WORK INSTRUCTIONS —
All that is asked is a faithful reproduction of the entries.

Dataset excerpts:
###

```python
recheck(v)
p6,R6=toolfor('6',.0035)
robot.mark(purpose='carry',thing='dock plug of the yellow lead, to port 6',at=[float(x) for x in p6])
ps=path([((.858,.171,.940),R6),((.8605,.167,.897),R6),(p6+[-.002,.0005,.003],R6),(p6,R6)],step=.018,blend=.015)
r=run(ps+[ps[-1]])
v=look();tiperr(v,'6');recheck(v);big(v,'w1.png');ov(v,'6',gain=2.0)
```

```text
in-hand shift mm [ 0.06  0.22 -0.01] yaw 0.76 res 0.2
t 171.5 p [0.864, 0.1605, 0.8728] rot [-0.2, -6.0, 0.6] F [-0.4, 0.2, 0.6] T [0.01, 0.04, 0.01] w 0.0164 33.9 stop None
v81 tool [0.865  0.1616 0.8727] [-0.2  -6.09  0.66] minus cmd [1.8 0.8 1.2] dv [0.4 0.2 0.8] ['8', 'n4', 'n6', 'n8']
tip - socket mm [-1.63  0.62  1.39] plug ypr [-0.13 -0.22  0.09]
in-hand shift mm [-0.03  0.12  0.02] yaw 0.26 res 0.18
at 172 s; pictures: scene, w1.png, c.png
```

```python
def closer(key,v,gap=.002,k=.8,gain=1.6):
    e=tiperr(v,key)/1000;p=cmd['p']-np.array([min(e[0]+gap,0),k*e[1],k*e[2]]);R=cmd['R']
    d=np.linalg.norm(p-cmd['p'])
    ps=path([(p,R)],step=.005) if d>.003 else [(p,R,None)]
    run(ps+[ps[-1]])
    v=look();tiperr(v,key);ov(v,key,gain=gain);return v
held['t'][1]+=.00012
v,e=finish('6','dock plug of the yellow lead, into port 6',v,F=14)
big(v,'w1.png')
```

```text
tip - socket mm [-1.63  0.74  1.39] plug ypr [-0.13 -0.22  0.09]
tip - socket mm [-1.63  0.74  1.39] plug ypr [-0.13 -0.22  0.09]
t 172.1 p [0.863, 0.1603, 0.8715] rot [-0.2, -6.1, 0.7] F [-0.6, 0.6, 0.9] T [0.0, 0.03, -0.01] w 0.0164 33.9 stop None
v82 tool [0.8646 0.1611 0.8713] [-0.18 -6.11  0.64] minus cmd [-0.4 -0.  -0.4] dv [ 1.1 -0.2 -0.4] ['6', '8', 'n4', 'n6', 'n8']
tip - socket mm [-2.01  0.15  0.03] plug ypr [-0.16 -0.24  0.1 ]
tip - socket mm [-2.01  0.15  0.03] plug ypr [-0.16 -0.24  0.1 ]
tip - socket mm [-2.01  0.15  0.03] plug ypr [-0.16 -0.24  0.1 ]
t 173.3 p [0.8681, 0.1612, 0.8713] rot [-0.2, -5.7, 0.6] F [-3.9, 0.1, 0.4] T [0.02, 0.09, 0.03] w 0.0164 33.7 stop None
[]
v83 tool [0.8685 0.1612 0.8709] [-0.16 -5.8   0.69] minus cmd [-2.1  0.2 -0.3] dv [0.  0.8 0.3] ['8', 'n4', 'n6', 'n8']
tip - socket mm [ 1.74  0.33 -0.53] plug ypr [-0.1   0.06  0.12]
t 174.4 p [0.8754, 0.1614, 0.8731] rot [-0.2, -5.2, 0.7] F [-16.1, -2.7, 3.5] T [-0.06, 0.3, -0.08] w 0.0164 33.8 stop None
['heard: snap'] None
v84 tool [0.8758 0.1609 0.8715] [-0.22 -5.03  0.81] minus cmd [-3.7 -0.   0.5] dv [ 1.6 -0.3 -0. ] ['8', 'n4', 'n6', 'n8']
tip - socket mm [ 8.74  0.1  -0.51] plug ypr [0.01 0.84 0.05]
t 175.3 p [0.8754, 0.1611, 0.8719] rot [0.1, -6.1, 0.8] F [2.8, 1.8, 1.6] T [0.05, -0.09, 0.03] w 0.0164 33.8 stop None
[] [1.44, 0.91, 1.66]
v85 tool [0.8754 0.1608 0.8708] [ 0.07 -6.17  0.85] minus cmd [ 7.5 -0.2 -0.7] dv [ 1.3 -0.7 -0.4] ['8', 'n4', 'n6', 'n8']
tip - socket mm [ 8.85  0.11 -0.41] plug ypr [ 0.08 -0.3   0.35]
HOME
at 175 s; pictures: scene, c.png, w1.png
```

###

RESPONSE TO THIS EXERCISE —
```python
recheck(v)
p6,R6=toolfor('6',.0035)
robot.mark(purpose='carry',thing='dock plug of the yellow lead, to port 6',at=[float(x) for x in p6])
ps=path([((.858,.171,.940),R6),((.8605,.167,.897),R6),(p6+[-.002,.0005,.003],R6),(p6,R6)],step=.018,blend=.015)
r=run(ps+[ps[-1]])
v=look();tiperr(v,'6');recheck(v);big(v,'w1.png');ov(v,'6',gain=2.0)
```

```text
in-hand shift mm [ 0.06  0.22 -0.01] yaw 0.76 res 0.2
t 171.5 p [0.864, 0.1605, 0.8728] rot [-0.2, -6.0, 0.6] F [-0.4, 0.2, 0.6] T [0.01, 0.04, 0.01] w 0.0164 33.9 stop None
v81 tool [0.865  0.1616 0.8727] [-0.2  -6.09  0.66] minus cmd [1.8 0.8 1.2] dv [0.4 0.2 0.8] ['8', 'n4', 'n6', 'n8']
tip - socket mm [-1.63  0.62  1.39] plug ypr [-0.13 -0.22  0.09]
in-hand shift mm [-0.03  0.12  0.02] yaw 0.26 res 0.18
at 172 s; pictures: scene, w1.png, c.png
```

```python
def closer(key,v,gap=.002,k=.8,gain=1.6):
    e=tiperr(v,key)/1000;p=cmd['p']-np.array([min(e[0]+gap,0),k*e[1],k*e[2]]);R=cmd['R']
    d=np.linalg.norm(p-cmd['p'])
    ps=path([(p,R)],step=.005) if d>.003 else [(p,R,None)]
    run(ps+[ps[-1]])
    v=look();tiperr(v,key);ov(v,key,gain=gain);return v
held['t'][1]+=.00012
v,e=finish('6','dock plug of the yellow lead, into port 6',v,F=14)
big(v,'w1.png')
```

```text
tip - socket mm [-1.63  0.74  1.39] plug ypr [-0.13 -0.22  0.09]
tip - socket mm [-1.63  0.74  1.39] plug ypr [-0.13 -0.22  0.09]
t 172.1 p [0.863, 0.1603, 0.8715] rot [-0.2, -6.1, 0.7] F [-0.6, 0.6, 0.9] T [0.0, 0.03, -0.01] w 0.0164 33.9 stop None
v82 tool [0.8646 0.1611 0.8713] [-0.18 -6.11  0.64] minus cmd [-0.4 -0.  -0.4] dv [ 1.1 -0.2 -0.4] ['6', '8', 'n4', 'n6', 'n8']
tip - socket mm [-2.01  0.15  0.03] plug ypr [-0.16 -0.24  0.1 ]
tip - socket mm [-2.01  0.15  0.03] plug ypr [-0.16 -0.24  0.1 ]
tip - socket mm [-2.01  0.15  0.03] plug ypr [-0.16 -0.24  0.1 ]
t 173.3 p [0.8681, 0.1612, 0.8713] rot [-0.2, -5.7, 0.6] F [-3.9, 0.1, 0.4] T [0.02, 0.09, 0.03] w 0.0164 33.7 stop None
[]
v83 tool [0.8685 0.1612 0.8709] [-0.16 -5.8   0.69] minus cmd [-2.1  0.2 -0.3] dv [0.  0.8 0.3] ['8', 'n4', 'n6', 'n8']
tip - socket mm [ 1.74  0.33 -0.53] plug ypr [-0.1   0.06  0.12]
t 174.4 p [0.8754, 0.1614, 0.8731] rot [-0.2, -5.2, 0.7] F [-16.1, -2.7, 3.5] T [-0.06, 0.3, -0.08] w 0.0164 33.8 stop None
['heard: snap'] None
v84 tool [0.8758 0.1609 0.8715] [-0.22 -5.03  0.81] minus cmd [-3.7 -0.   0.5] dv [ 1.6 -0.3 -0. ] ['8', 'n4', 'n6', 'n8']
tip - socket mm [ 8.74  0.1  -0.51] plug ypr [0.01 0.84 0.05]
t 175.3 p [0.8754, 0.1611, 0.8719] rot [0.1, -6.1, 0.8] F [2.8, 1.8, 1.6] T [0.05, -0.09, 0.03] w 0.0164 33.8 stop None
[] [1.44, 0.91, 1.66]
v85 tool [0.8754 0.1608 0.8708] [ 0.07 -6.17  0.85] minus cmd [ 7.5 -0.2 -0.7] dv [ 1.3 -0.7 -0.4] ['8', 'n4', 'n6', 'n8']
tip - socket mm [ 8.85  0.11 -0.41] plug ypr [ 0.08 -0.3   0.35]
HOME
at 175 s; pictures: scene, c.png, w1.png
```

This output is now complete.